A while ago I privately vowed to curtail my Tunnel View images; not because I'm unhappy with them, or because I've run out (not even close, I'm afraid), but because the world just has so many of them. The fact is, while I visit Tunnel View multiple times on each trip, I rarely photograph here anymore. But every once in a while I see something that causes me to raise my camera, and who can resist a rainbow?
At the end of March I conducted the first of two 2010 Yosemite spring workshop targeting, among other things, the full moon and Lower Yosemite Fall moonbow. We were fortunate on the first night to photograph both, because shortly after our moonbow shoot, clouds rolled in and treated Yosemite Valley to several days of wind and rain. The photography wasn't always comfortable, but we had some fantastic opportunities.
On our final day the storm hunkered down in the valley, dumping buckets and obscuring every prominent feature with dense, gray clouds. Rain is a prime prime ingredient in my recipe for good photography, but when the clouds drop into Yosemite Valley and the rain falls so hard that it's impossible to fire off a single frame without large drops freckling the front of the lens, it's time to sit tight and wait for the inevitable clearing.
After circling the valley once and finding no sign of a break, I brought my group to Tunnel View to wait things out. Tunnel View is my default choice for sitting out a storm, for several reasons: storms usually clear first at Tunnel View, the clearing there is always spectactular, and I can check the National Weather Service radar on my iPhone (I'm pretty sure this was a big reason Ansel Adams preferred Tunnel View too).
We parked and watched the downpour through fogged windows, but after a few minutes the little boy in me took over and I just had to go stand in the rain. I'd recently outfitted myself with a head-to-toe rain ensemble that included waterproof boots, rain pants, and a hooded parka, and as anyone who has ever been a child knows, there's nothing quite like standing in a downpour and staying completely dry. My camera and tripod joined me, donning a less elegant but no less effective garbage bag.
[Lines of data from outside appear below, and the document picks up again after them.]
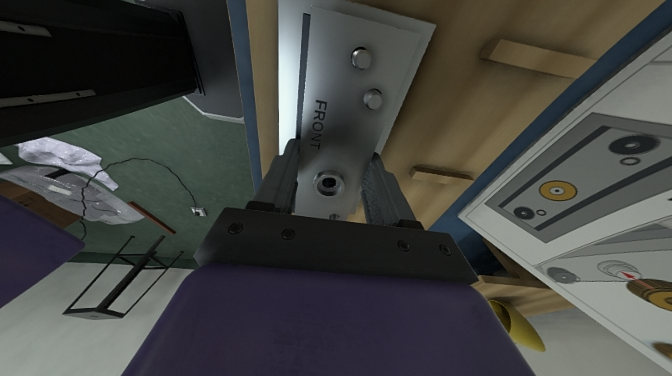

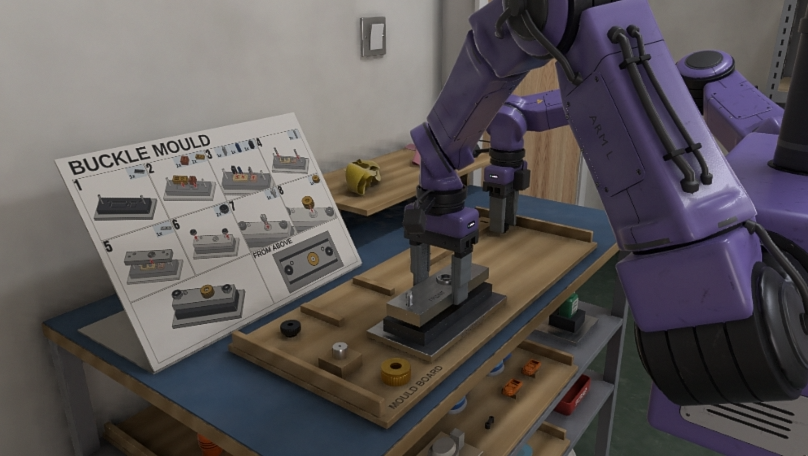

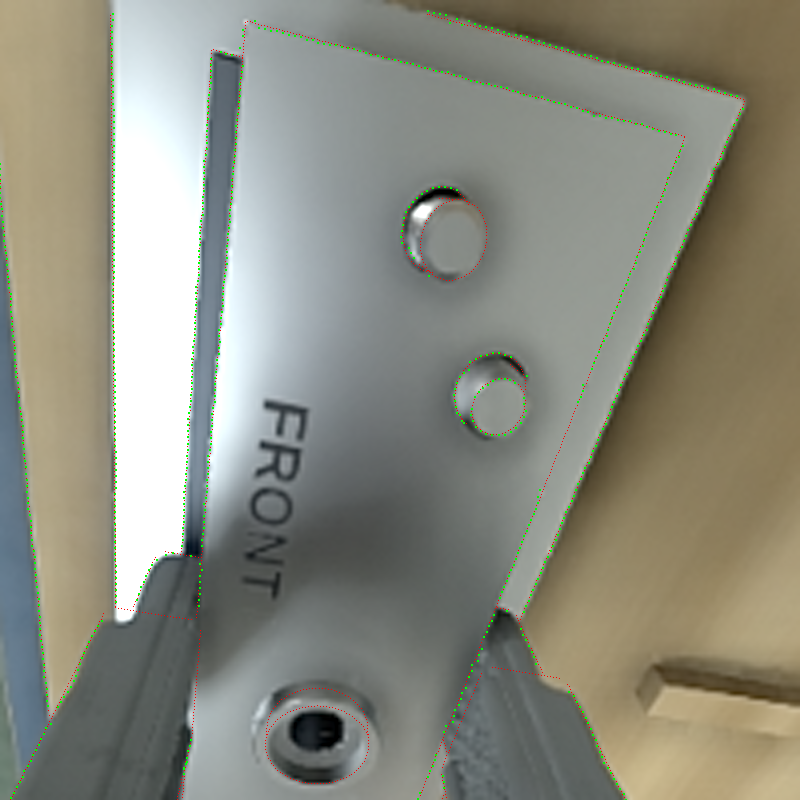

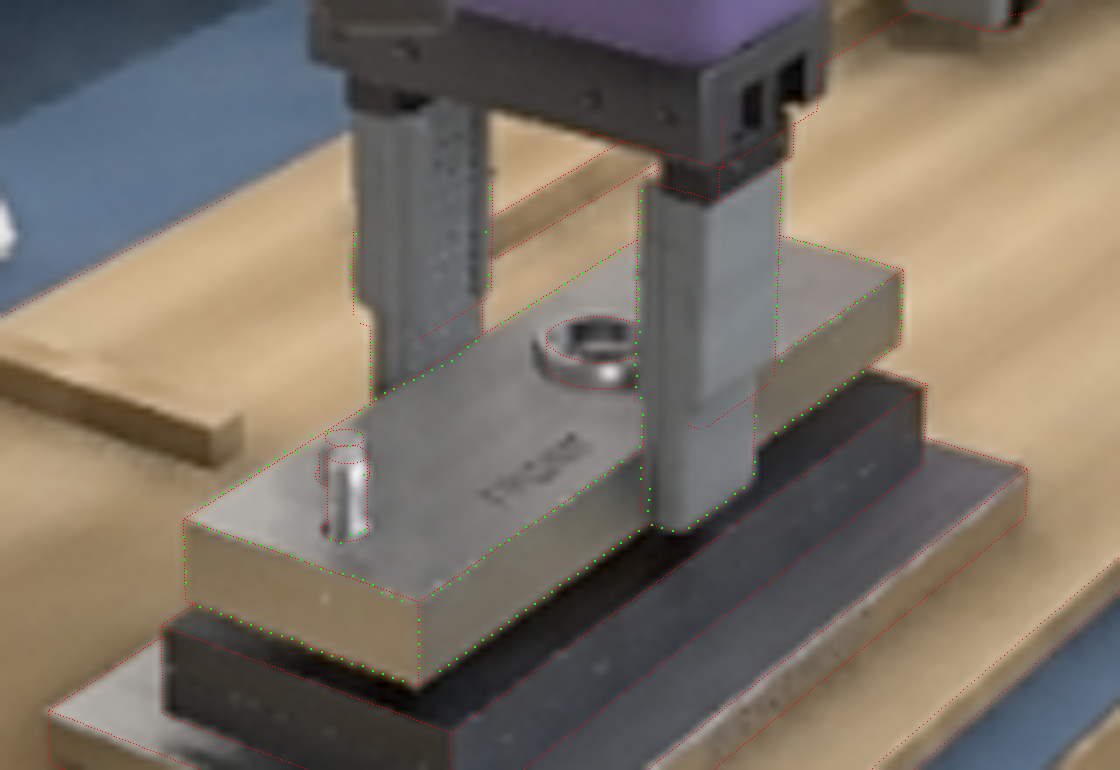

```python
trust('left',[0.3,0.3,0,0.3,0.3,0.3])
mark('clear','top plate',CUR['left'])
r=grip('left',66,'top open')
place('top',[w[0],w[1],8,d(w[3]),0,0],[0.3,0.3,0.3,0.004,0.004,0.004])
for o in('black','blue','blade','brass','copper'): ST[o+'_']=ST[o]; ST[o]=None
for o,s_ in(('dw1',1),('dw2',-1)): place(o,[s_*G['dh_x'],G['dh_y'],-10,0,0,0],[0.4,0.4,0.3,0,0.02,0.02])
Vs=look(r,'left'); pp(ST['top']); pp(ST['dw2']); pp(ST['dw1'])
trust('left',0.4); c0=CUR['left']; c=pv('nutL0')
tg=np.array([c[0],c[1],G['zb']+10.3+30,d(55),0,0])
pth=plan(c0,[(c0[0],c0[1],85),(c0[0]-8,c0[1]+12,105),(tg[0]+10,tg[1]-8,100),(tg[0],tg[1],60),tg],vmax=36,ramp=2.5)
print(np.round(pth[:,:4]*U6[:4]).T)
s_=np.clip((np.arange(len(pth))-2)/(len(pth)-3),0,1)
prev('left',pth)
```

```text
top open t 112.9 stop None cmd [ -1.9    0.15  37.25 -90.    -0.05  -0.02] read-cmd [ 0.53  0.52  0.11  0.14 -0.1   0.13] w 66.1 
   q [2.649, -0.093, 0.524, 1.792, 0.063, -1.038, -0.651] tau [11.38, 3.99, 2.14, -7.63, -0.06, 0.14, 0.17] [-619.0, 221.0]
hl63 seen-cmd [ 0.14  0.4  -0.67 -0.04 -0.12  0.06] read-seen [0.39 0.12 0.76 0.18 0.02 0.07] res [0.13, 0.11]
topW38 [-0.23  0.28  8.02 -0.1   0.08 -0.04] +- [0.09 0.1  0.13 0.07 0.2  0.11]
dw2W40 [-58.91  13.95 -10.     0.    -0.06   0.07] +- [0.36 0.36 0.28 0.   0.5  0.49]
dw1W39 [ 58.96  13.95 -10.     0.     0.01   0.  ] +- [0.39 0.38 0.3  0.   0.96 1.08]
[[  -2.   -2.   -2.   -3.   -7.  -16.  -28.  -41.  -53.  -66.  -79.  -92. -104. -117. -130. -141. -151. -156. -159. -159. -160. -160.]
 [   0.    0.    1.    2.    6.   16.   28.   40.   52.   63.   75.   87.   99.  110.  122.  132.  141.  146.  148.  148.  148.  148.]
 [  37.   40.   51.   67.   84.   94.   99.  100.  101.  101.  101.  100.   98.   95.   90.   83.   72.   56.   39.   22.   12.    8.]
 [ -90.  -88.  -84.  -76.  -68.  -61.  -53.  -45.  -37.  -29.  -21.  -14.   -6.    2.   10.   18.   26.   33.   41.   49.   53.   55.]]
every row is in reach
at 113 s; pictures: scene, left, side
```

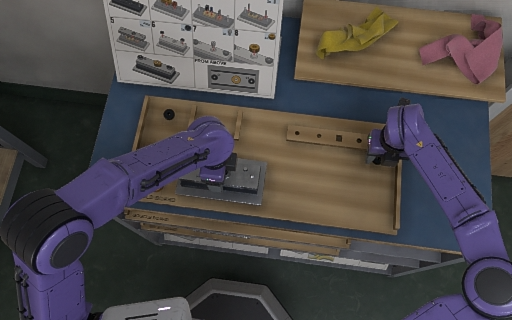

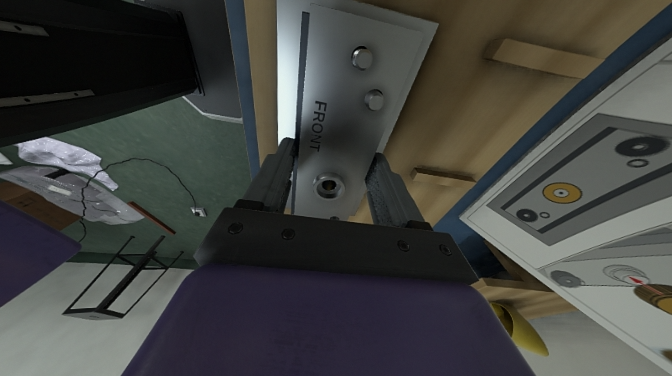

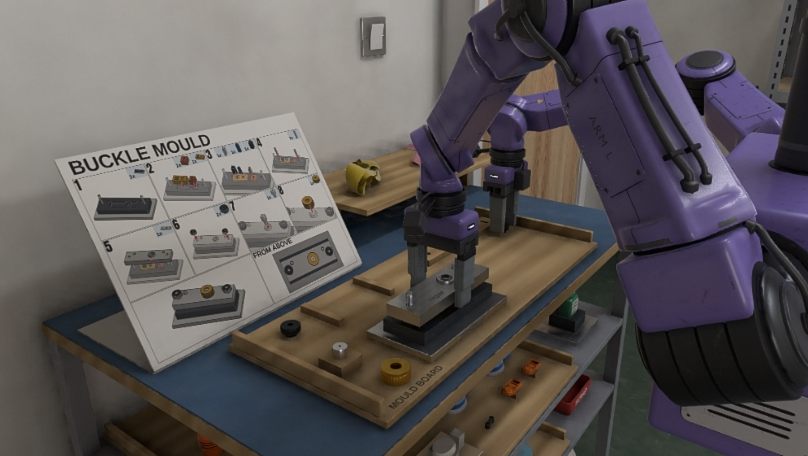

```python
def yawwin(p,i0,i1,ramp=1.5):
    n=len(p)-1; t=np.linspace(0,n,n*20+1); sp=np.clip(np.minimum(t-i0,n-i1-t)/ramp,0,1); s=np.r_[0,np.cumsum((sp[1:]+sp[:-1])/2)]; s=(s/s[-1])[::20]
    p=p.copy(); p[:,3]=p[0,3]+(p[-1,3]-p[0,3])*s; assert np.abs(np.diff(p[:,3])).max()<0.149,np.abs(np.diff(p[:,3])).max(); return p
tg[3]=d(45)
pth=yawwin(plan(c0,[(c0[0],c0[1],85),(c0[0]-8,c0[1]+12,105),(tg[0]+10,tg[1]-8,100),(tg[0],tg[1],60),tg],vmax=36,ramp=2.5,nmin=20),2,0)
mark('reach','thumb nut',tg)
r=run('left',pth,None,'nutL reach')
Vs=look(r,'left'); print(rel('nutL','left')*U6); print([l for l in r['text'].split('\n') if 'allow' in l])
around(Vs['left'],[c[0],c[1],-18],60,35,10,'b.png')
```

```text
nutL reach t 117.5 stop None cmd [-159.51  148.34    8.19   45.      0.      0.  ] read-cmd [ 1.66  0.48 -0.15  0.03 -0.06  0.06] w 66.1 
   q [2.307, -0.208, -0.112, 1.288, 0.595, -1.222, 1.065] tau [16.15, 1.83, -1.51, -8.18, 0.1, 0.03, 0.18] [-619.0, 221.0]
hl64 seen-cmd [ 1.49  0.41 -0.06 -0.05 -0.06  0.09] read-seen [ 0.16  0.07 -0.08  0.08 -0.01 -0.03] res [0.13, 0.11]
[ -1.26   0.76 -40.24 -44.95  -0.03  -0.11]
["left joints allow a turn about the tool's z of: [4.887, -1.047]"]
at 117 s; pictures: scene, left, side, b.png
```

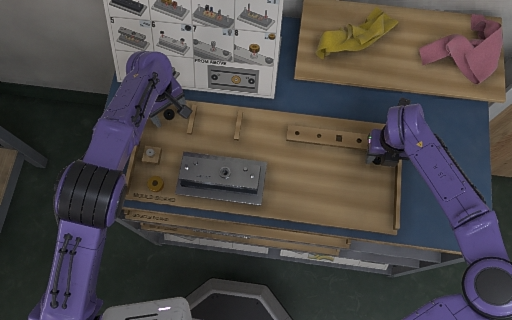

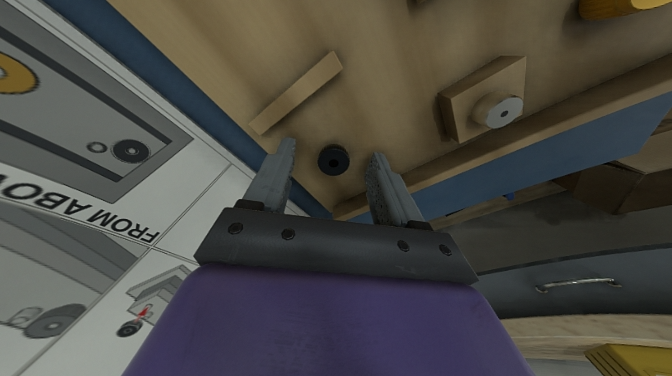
So there I stood in saturated bliss, with the rain showing no sign of relenting, and me showing no signs of caring. Imagine my surprise when literally without warning the clouds lifted and the sky brightened, revealing Bridalveil Fall, the faint outline of El Capitan, and a vivid rainbow etched across the granite sky. Fortunately I'd already metered the scene so my exposure was close; all I needed to do was tear off the bag, bump my shutter speed, compose, and shoot. I got off maybe three frames before the sky darkened and the clouds dropped to absorb the scene as quickly as it had appeared. It all happened so fast that I questioned whether I'd imagined the whole thing.